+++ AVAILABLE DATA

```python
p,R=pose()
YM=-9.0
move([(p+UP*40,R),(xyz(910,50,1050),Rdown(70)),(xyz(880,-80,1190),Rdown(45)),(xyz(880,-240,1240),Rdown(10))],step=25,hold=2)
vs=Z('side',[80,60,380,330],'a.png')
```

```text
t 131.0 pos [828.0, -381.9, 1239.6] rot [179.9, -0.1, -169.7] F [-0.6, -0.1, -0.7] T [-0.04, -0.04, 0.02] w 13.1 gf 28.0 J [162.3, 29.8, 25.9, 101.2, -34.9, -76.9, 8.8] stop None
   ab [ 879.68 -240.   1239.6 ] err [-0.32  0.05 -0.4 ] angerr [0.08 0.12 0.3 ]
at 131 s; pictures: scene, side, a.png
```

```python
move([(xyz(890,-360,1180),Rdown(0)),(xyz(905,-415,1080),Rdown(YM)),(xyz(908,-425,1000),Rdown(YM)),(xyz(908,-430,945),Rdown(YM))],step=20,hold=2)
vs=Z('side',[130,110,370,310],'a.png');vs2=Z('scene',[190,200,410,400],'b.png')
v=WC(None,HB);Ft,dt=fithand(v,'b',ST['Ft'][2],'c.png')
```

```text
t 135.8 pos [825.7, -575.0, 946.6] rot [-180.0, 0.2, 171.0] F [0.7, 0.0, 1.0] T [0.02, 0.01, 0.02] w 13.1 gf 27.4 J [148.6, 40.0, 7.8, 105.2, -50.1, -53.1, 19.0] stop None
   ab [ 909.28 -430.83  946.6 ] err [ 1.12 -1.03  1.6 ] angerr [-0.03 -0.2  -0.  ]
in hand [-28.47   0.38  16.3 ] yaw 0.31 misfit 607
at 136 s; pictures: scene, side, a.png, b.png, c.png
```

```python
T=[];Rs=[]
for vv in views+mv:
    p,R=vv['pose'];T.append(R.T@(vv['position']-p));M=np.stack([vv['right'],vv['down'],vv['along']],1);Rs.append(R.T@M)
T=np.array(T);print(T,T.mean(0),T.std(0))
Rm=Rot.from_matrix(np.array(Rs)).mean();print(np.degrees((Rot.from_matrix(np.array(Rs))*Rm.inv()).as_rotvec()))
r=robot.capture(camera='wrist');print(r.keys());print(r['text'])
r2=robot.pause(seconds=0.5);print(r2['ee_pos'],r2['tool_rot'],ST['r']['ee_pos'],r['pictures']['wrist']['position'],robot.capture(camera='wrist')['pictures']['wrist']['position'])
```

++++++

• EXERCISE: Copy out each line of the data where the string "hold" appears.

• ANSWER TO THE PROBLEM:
move([(p+UP*40,R),(xyz(910,50,1050),Rdown(70)),(xyz(880,-80,1190),Rdown(45)),(xyz(880,-240,1240),Rdown(10))],step=25,hold=2)
move([(xyz(890,-360,1180),Rdown(0)),(xyz(905,-415,1080),Rdown(YM)),(xyz(908,-425,1000),Rdown(YM)),(xyz(908,-430,945),Rdown(YM))],step=20,hold=2)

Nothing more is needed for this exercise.